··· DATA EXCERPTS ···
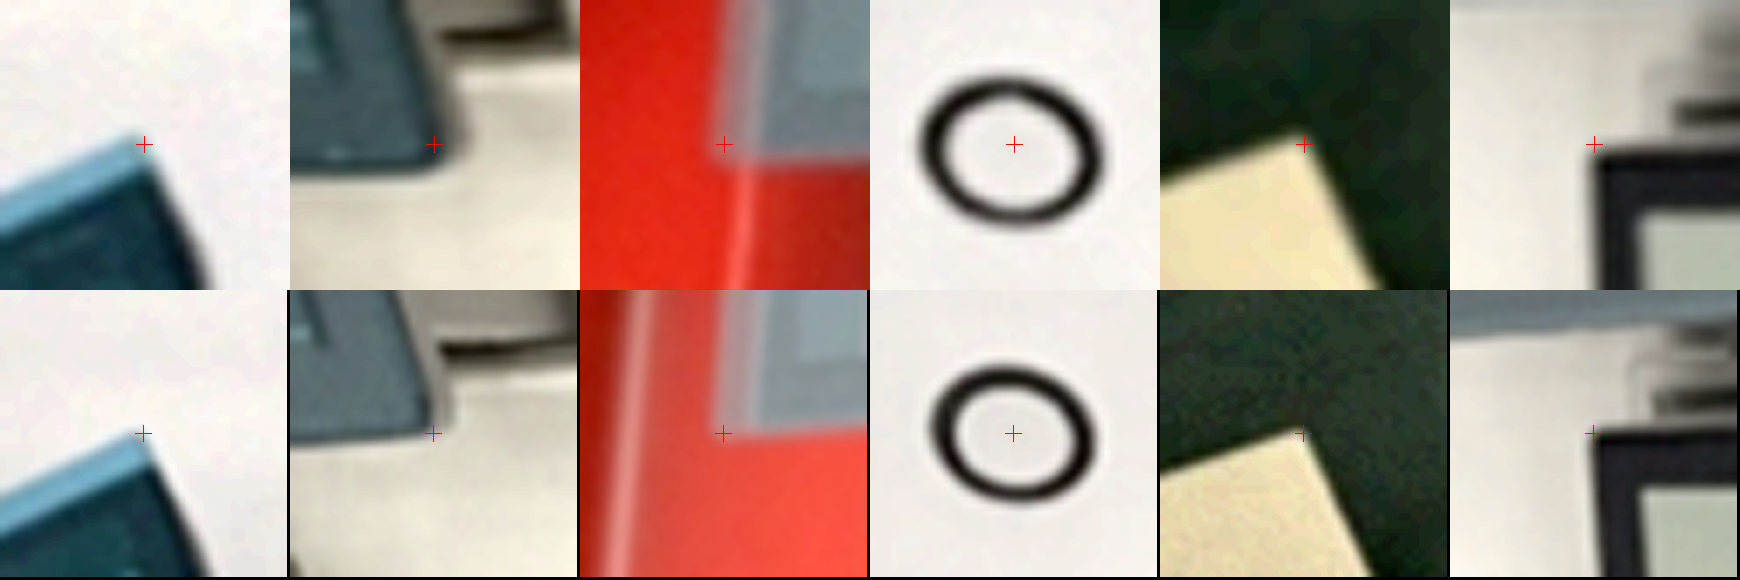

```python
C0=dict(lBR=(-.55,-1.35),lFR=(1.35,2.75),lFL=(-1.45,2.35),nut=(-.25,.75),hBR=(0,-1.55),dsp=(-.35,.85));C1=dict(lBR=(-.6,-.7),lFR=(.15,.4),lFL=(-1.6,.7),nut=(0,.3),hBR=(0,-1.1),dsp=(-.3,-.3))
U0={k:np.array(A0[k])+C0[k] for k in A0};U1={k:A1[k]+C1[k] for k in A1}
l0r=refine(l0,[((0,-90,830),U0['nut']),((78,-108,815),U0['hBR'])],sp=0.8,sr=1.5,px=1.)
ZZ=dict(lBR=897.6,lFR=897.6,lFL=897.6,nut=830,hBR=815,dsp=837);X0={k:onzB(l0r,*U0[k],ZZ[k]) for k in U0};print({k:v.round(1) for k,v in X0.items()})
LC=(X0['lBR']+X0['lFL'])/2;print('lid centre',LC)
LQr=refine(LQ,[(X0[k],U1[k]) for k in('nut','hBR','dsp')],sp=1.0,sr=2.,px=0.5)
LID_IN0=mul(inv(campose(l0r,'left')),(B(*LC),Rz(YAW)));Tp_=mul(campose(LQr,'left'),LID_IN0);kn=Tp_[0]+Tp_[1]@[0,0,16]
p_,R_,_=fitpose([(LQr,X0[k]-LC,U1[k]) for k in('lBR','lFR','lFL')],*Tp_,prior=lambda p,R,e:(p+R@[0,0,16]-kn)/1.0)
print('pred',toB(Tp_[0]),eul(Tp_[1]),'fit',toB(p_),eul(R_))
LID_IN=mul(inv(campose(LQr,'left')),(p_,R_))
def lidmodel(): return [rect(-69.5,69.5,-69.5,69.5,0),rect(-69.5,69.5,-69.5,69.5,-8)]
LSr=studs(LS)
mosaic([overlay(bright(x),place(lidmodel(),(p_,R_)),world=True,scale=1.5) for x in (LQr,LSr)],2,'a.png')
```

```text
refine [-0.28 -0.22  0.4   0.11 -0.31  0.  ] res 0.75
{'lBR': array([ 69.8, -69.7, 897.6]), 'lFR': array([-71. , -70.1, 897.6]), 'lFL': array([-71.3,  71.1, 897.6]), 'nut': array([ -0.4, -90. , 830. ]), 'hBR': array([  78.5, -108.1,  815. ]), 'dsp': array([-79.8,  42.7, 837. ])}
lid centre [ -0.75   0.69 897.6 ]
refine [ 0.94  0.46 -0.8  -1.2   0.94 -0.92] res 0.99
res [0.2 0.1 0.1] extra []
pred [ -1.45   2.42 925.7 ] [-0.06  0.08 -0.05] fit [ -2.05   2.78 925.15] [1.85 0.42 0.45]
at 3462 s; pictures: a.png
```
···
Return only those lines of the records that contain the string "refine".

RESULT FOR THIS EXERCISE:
l0r=refine(l0,[((0,-90,830),U0['nut']),((78,-108,815),U0['hBR'])],sp=0.8,sr=1.5,px=1.)
LQr=refine(LQ,[(X0[k],U1[k]) for k in('nut','hBR','dsp')],sp=1.0,sr=2.,px=0.5)
refine [-0.28 -0.22  0.4   0.11 -0.31  0.  ] res 0.75
refine [ 0.94  0.46 -0.8  -1.2   0.94 -0.92] res 0.99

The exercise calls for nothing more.